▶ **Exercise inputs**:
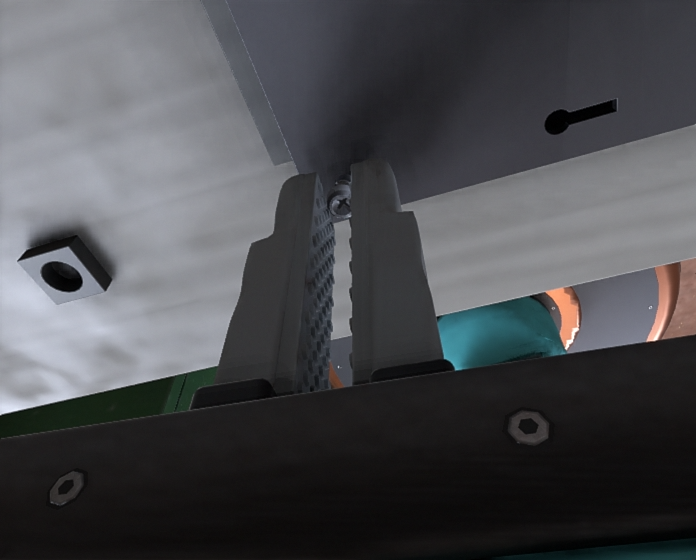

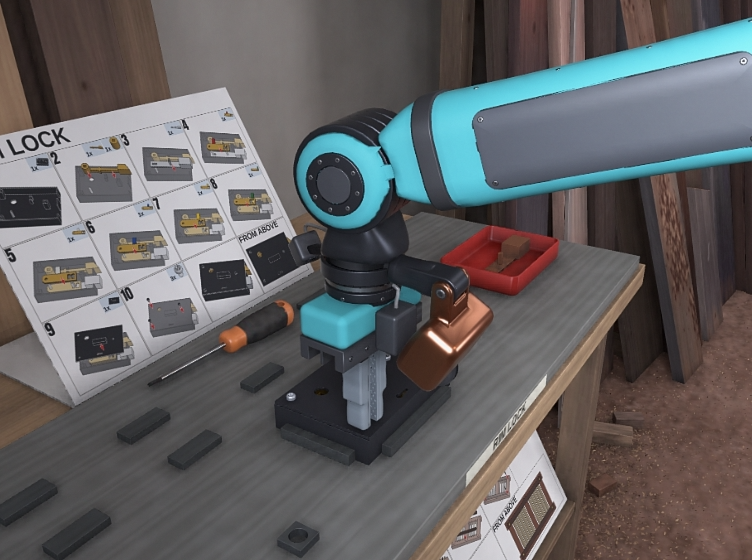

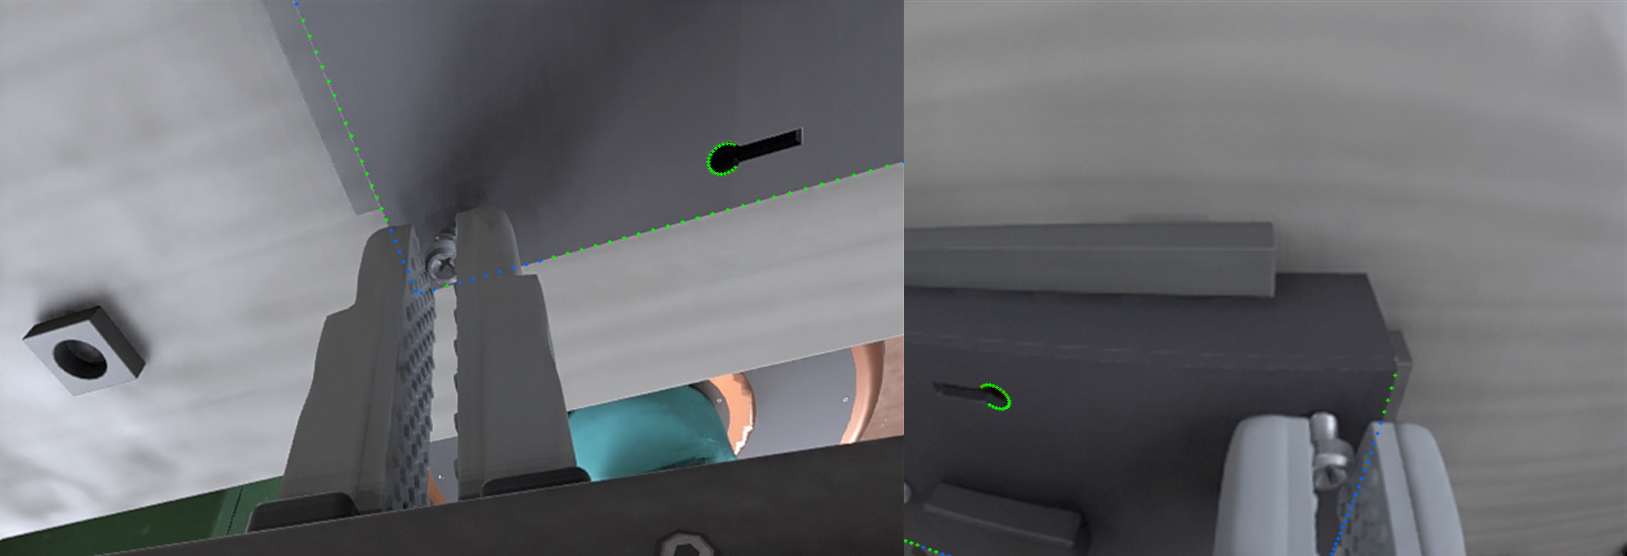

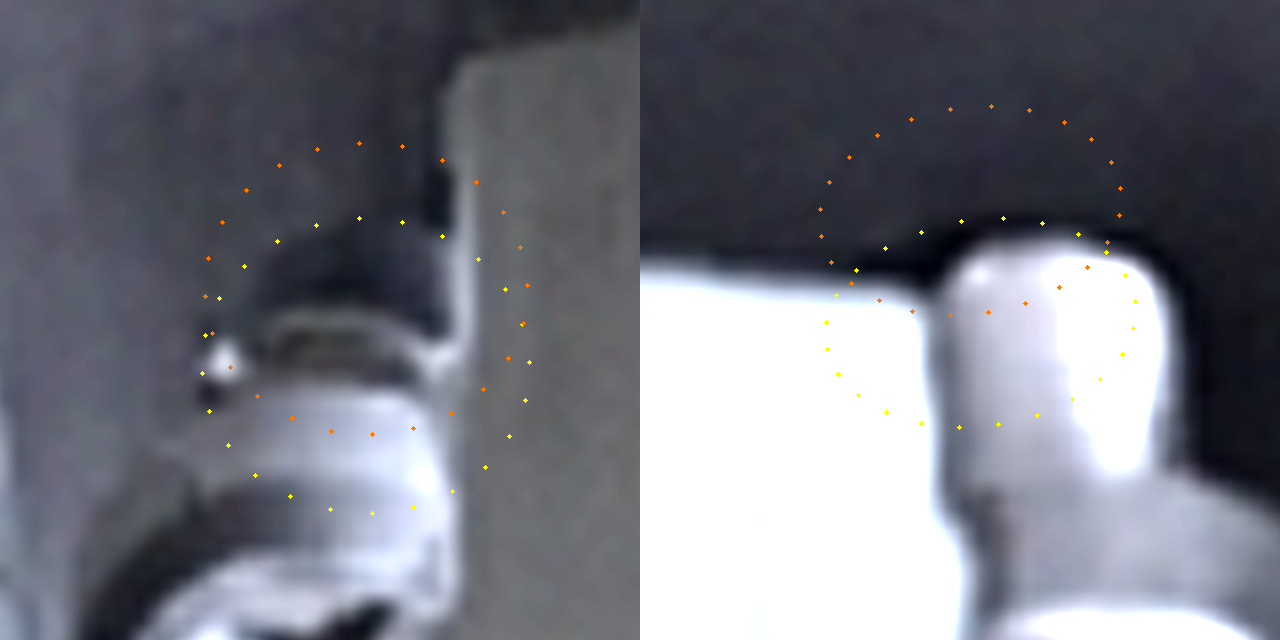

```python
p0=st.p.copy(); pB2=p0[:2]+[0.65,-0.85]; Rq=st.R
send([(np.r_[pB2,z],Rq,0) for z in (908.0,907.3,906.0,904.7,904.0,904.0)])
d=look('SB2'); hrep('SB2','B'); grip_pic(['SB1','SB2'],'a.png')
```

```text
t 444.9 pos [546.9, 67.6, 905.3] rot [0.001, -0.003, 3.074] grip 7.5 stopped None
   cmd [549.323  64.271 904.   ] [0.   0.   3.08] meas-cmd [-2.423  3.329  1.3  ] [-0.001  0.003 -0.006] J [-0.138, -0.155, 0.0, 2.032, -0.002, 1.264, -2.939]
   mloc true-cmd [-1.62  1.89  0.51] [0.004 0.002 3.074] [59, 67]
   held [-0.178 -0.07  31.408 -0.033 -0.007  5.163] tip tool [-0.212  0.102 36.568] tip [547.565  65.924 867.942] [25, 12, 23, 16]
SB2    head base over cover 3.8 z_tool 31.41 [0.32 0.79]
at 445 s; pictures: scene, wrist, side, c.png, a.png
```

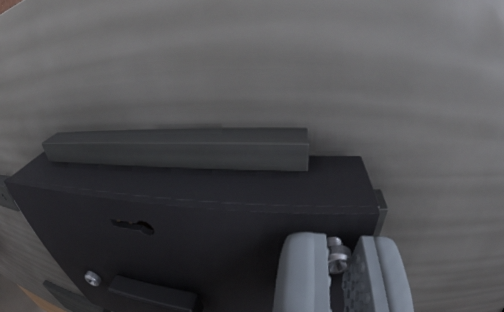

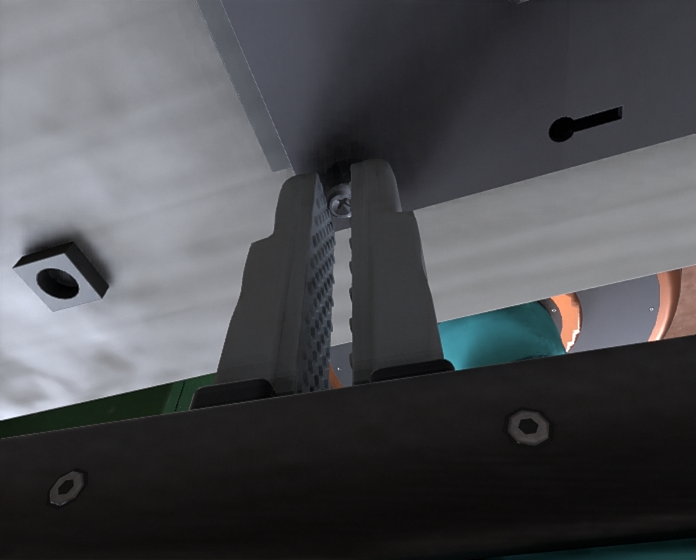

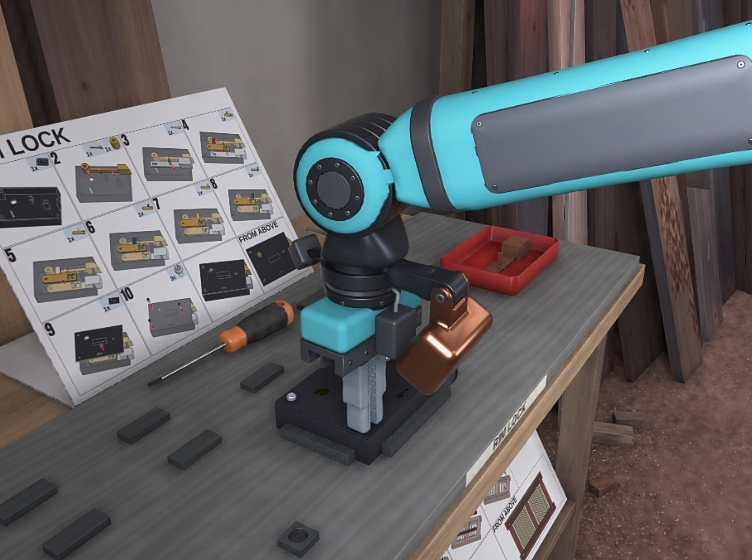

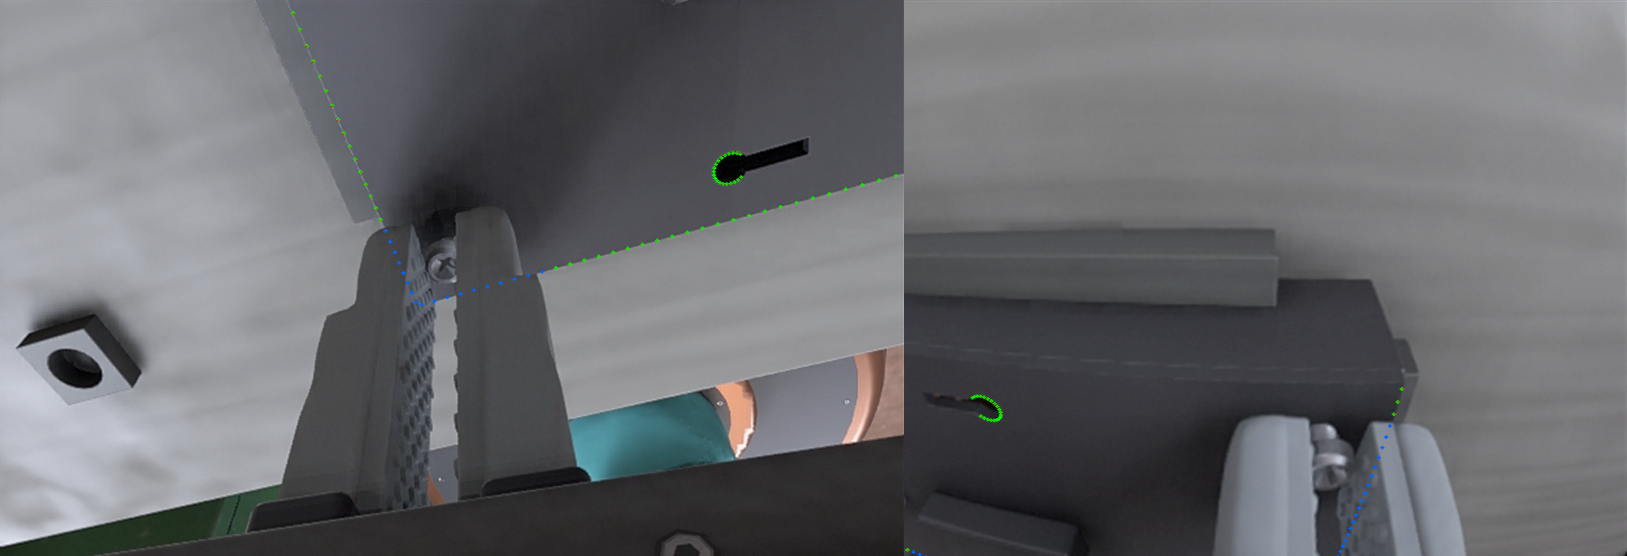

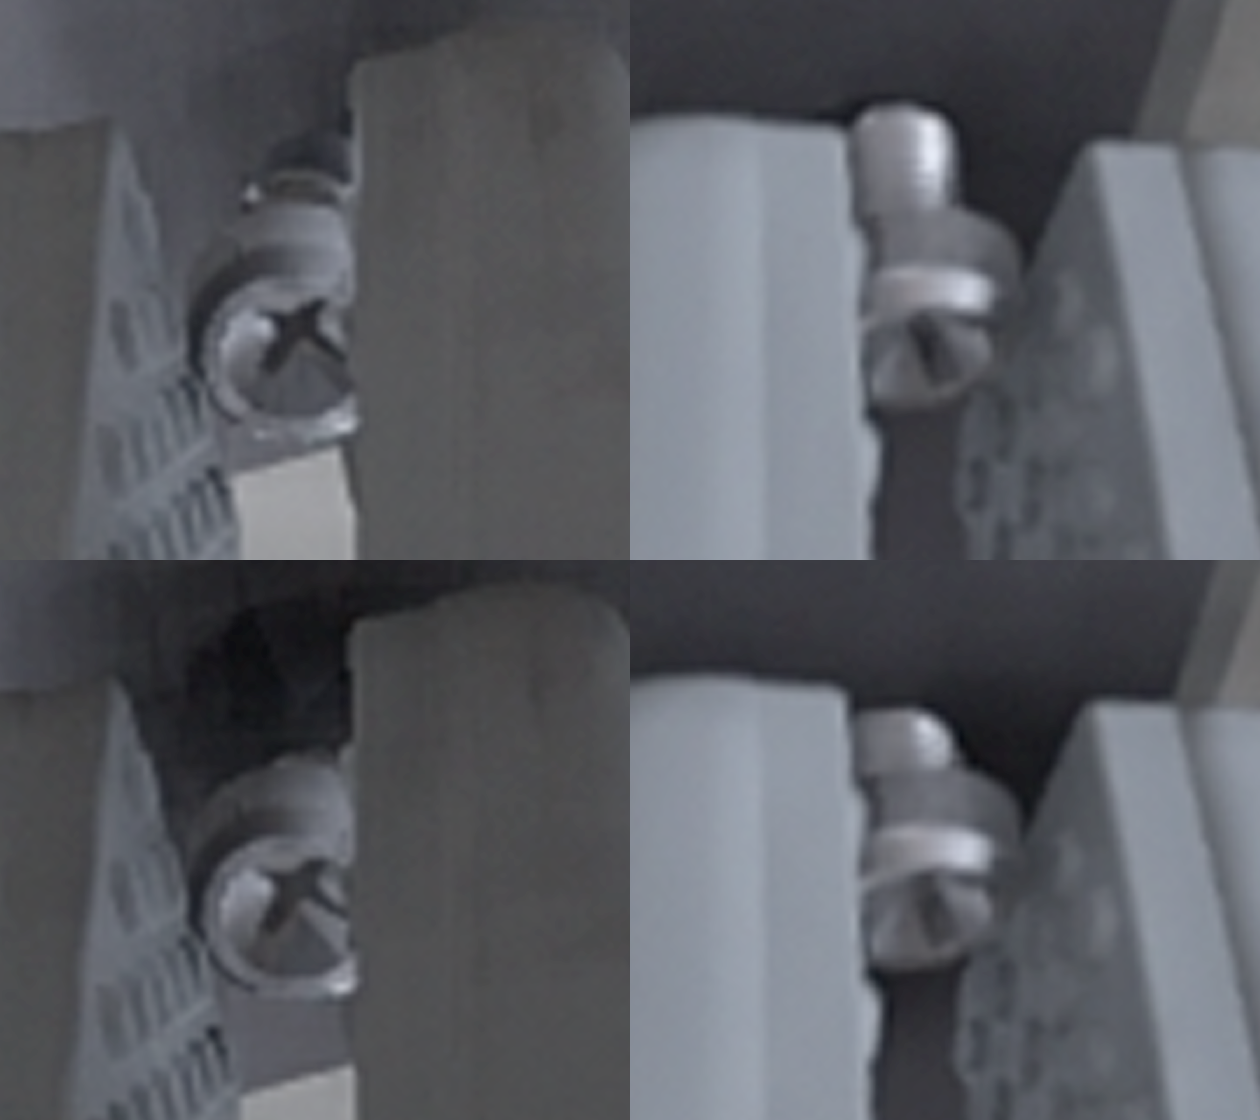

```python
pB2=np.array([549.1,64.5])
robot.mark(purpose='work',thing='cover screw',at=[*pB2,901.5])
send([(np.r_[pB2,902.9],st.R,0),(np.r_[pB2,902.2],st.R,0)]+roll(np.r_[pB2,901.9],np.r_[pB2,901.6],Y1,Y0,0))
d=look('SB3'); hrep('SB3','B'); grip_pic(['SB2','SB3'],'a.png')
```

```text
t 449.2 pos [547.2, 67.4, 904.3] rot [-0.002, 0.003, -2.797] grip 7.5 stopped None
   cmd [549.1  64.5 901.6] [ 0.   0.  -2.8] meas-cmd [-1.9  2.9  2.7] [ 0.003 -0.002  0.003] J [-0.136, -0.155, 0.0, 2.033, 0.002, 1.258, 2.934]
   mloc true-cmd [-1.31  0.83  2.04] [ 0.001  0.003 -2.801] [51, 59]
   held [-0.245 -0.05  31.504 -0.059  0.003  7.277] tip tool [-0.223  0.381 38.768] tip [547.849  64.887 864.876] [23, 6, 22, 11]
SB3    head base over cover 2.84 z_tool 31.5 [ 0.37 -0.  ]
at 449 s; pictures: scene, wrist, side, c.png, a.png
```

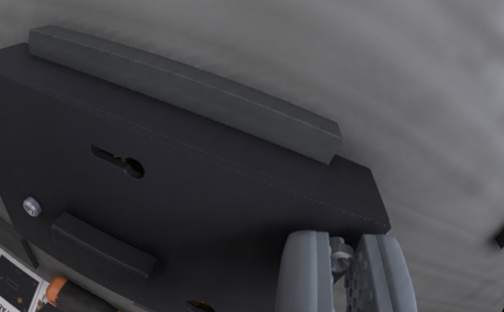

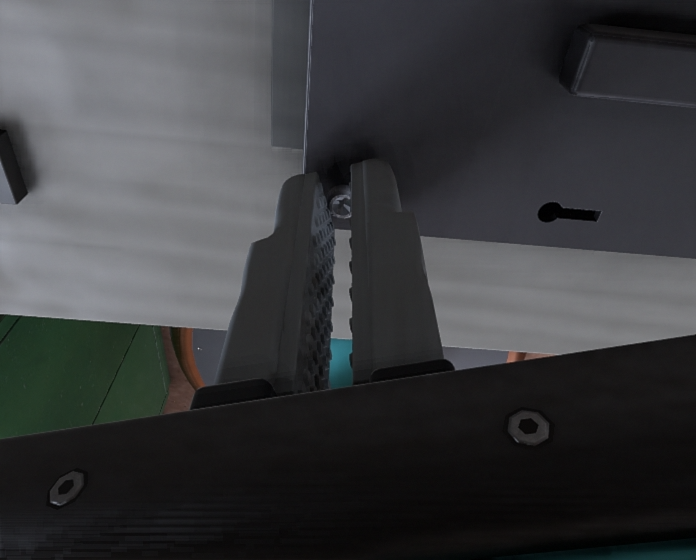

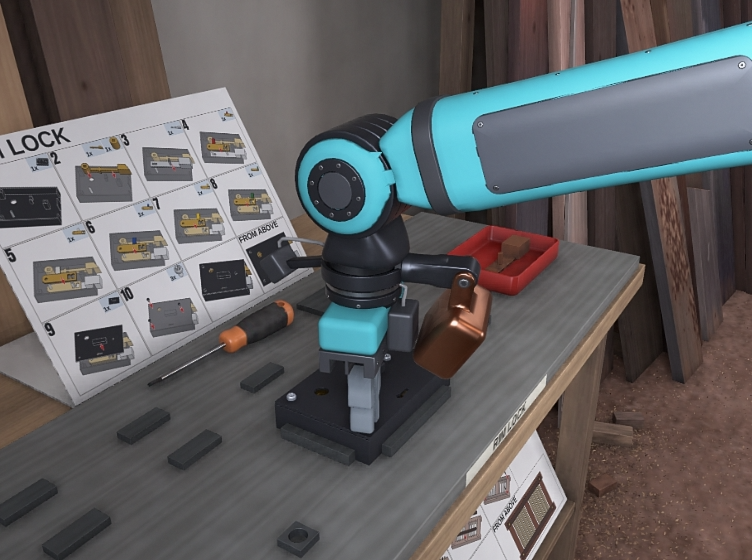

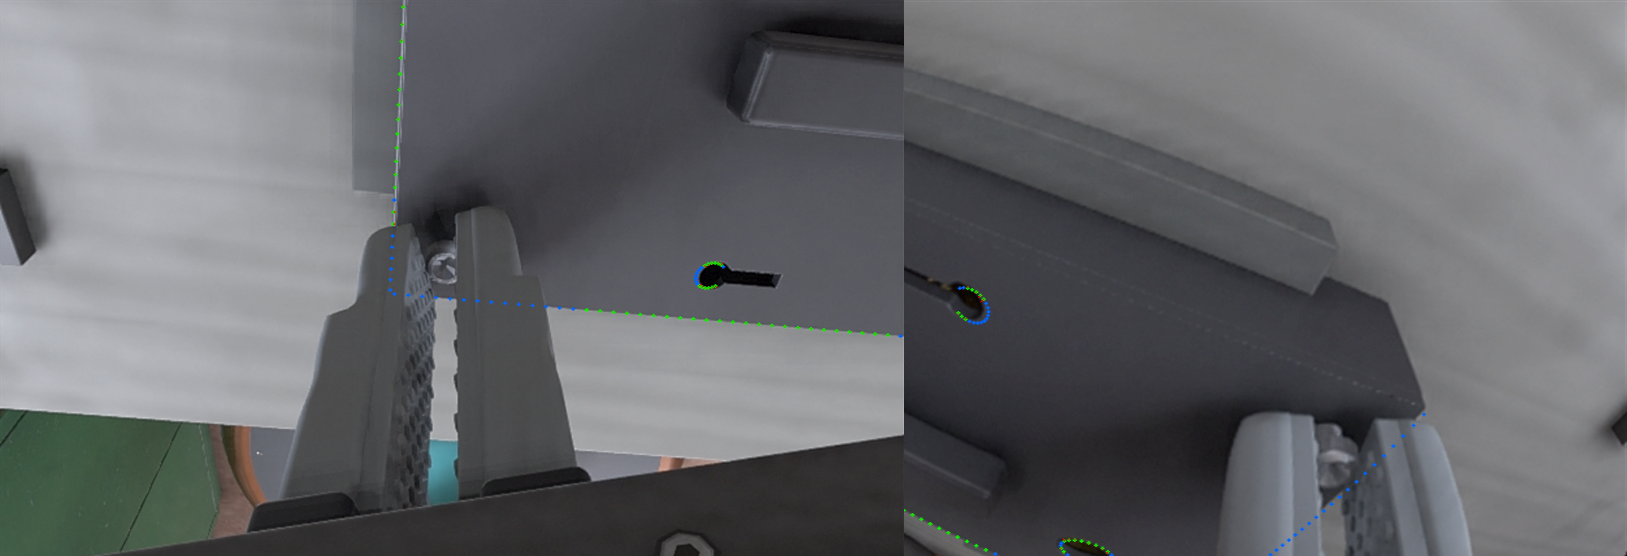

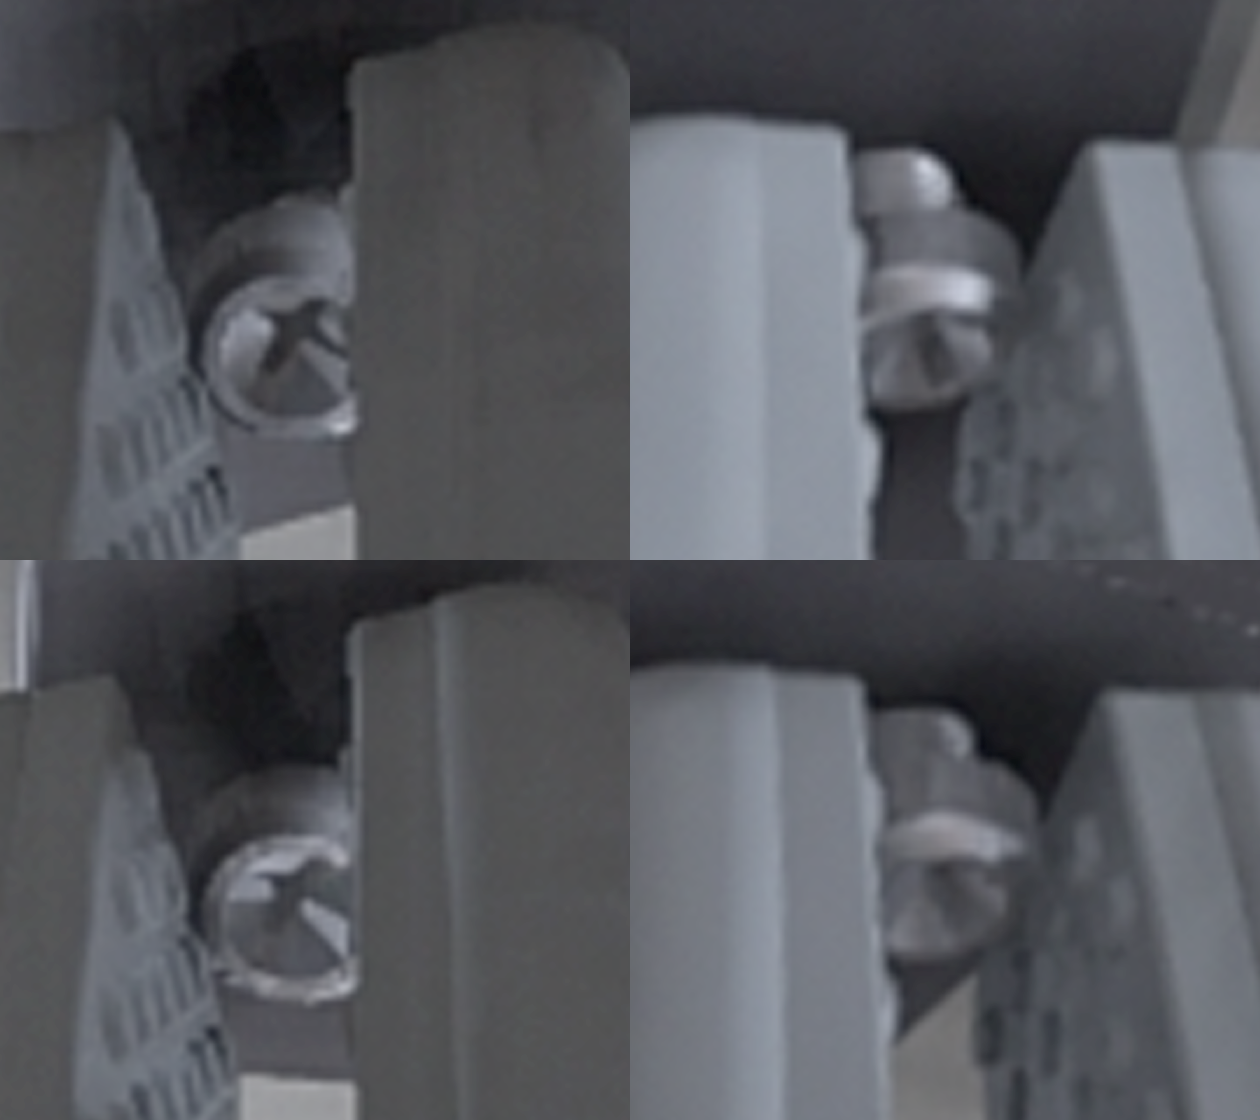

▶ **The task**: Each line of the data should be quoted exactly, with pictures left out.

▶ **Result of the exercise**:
```python
p0=st.p.copy(); pB2=p0[:2]+[0.65,-0.85]; Rq=st.R
send([(np.r_[pB2,z],Rq,0) for z in (908.0,907.3,906.0,904.7,904.0,904.0)])
d=look('SB2'); hrep('SB2','B'); grip_pic(['SB1','SB2'],'a.png')
```

```text
t 444.9 pos [546.9, 67.6, 905.3] rot [0.001, -0.003, 3.074] grip 7.5 stopped None
   cmd [549.323  64.271 904.   ] [0.   0.   3.08] meas-cmd [-2.423  3.329  1.3  ] [-0.001  0.003 -0.006] J [-0.138, -0.155, 0.0, 2.032, -0.002, 1.264, -2.939]
   mloc true-cmd [-1.62  1.89  0.51] [0.004 0.002 3.074] [59, 67]
   held [-0.178 -0.07  31.408 -0.033 -0.007  5.163] tip tool [-0.212  0.102 36.568] tip [547.565  65.924 867.942] [25, 12, 23, 16]
SB2    head base over cover 3.8 z_tool 31.41 [0.32 0.79]
at 445 s; pictures: scene, wrist, side, c.png, a.png
```






```python
pB2=np.array([549.1,64.5])
robot.mark(purpose='work',thing='cover screw',at=[*pB2,901.5])
send([(np.r_[pB2,902.9],st.R,0),(np.r_[pB2,902.2],st.R,0)]+roll(np.r_[pB2,901.9],np.r_[pB2,901.6],Y1,Y0,0))
d=look('SB3'); hrep('SB3','B'); grip_pic(['SB2','SB3'],'a.png')
```

```text
t 449.2 pos [547.2, 67.4, 904.3] rot [-0.002, 0.003, -2.797] grip 7.5 stopped None
   cmd [549.1  64.5 901.6] [ 0.   0.  -2.8] meas-cmd [-1.9  2.9  2.7] [ 0.003 -0.002  0.003] J [-0.136, -0.155, 0.0, 2.033, 0.002, 1.258, 2.934]
   mloc true-cmd [-1.31  0.83  2.04] [ 0.001  0.003 -2.801] [51, 59]
   held [-0.245 -0.05  31.504 -0.059  0.003  7.277] tip tool [-0.223  0.381 38.768] tip [547.849  64.887 864.876] [23, 6, 22, 11]
SB3    head base over cover 2.84 z_tool 31.5 [ 0.37 -0.  ]
at 449 s; pictures: scene, wrist, side, c.png, a.png
```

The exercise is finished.